For each $i \leq n$, suppose $\alpha_i$ is the smallest possible value of $\angle{A_i A_j A_{i+1}}$ where $j$ is neither $i$ nor $i+1$. (Here, we define $A_{n+1} = A_1$.) Prove that
\[ \alpha_1 + \alpha_2 + \cdots + \alpha_n \leq 180^{\circ} \] and determine all equality cases.
2009 Bosnia and Herzegovina Junior BMO TST, 2
Let $a$ , $b$, $c$ and $d$ be positive real numbers such that $a+b+c+d=8$. Prove that $\frac{1}{a}+\frac{1}{b}+\frac{4}{c}+\frac{16}{d}\geq8$
2008 Germany Team Selection Test, 1
Let $ A_0 \equal{} (a_1,\dots,a_n)$ be a finite sequence of real numbers.

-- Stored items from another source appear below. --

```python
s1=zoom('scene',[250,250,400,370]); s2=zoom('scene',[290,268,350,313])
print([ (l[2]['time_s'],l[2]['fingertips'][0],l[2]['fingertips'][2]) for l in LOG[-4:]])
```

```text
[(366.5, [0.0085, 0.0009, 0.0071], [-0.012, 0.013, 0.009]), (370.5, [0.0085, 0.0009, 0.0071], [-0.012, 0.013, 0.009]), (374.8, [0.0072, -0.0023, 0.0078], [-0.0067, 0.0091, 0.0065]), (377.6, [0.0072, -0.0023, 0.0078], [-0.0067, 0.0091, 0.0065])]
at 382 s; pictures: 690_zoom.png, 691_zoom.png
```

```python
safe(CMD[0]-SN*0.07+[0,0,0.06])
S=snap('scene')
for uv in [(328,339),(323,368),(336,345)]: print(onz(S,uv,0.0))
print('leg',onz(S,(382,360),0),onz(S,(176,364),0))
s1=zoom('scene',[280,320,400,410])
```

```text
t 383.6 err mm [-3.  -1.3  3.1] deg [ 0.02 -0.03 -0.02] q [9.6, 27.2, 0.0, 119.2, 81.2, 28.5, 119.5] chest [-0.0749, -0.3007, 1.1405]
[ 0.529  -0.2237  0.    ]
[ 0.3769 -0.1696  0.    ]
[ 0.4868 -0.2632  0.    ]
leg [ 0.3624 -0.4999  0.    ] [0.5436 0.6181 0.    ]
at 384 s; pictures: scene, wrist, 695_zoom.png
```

For each $ k\geq 0$, from the sequence $ A_k \equal{} (x_1,\dots,x_k)$ we construct a new sequence $ A_{k \plus{} 1}$ in the following way.
1. We choose a partition $ \{1,\dots,n\} \equal{} I\cup J$, where $ I$ and $ J$ are two disjoint sets, such that the expression
\[ \left|\sum_{i\in I}x_i \minus{} \sum_{j\in J}x_j\right|
\]
attains the smallest value. (We allow $ I$ or $ J$ to be empty; in this case the corresponding sum is 0.) If there are several such partitions, one is chosen arbitrarily.

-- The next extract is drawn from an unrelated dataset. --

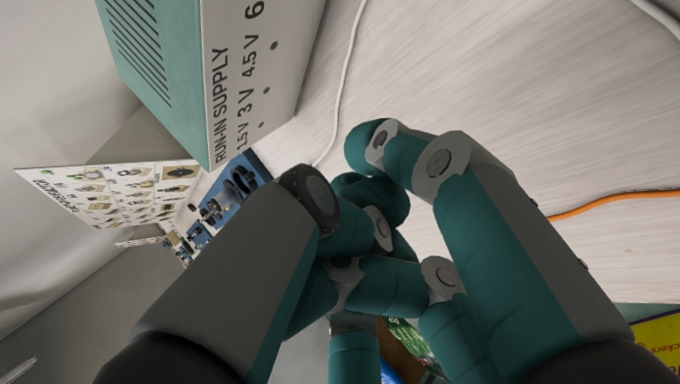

2. We set $ A_{k \plus{} 1} \equal{} (y_1,\dots,y_n)$ where $ y_i \equal{} x_i \plus{} 1$ if $ i\in I$, and $ y_i \equal{} x_i \minus{} 1$ if $ i\in J$.
Prove that for some $ k$, the sequence $ A_k$ contains an element $ x$ such that $ |x|\geq\frac n2$.
[i]Author: Omid Hatami, Iran[/i]
2021 Science ON grade IX, 3
Real numbers $a,b,c$ with $0\le a,b,c\le 1$ satisfy the condition
$$a+b+c=1+\sqrt{2(1-a)(1-b)(1-c)}.$$
Prove that
$$\sqrt{1-a^2}+\sqrt{1-b^2}+\sqrt{1-c^2}\le \frac{3\sqrt 3}{2}.$$
[i] (Nora Gavrea)[/i]
2024 Sharygin Geometry Olympiad, 10.3
Let $BE$ and $CF$ be the bisectors of a triangle $ABC$. Prove that $2EF \leq BF + CE$.
2009 India National Olympiad, 6
Let $ a,b,c$ be positive real numbers such that $ a^3 \plus{} b^3 \equal{} c^3$.Prove that:
$ a^2 \plus{} b^2 \minus{} c^2 > 6(c \minus{} a)(c \minus{} b)$.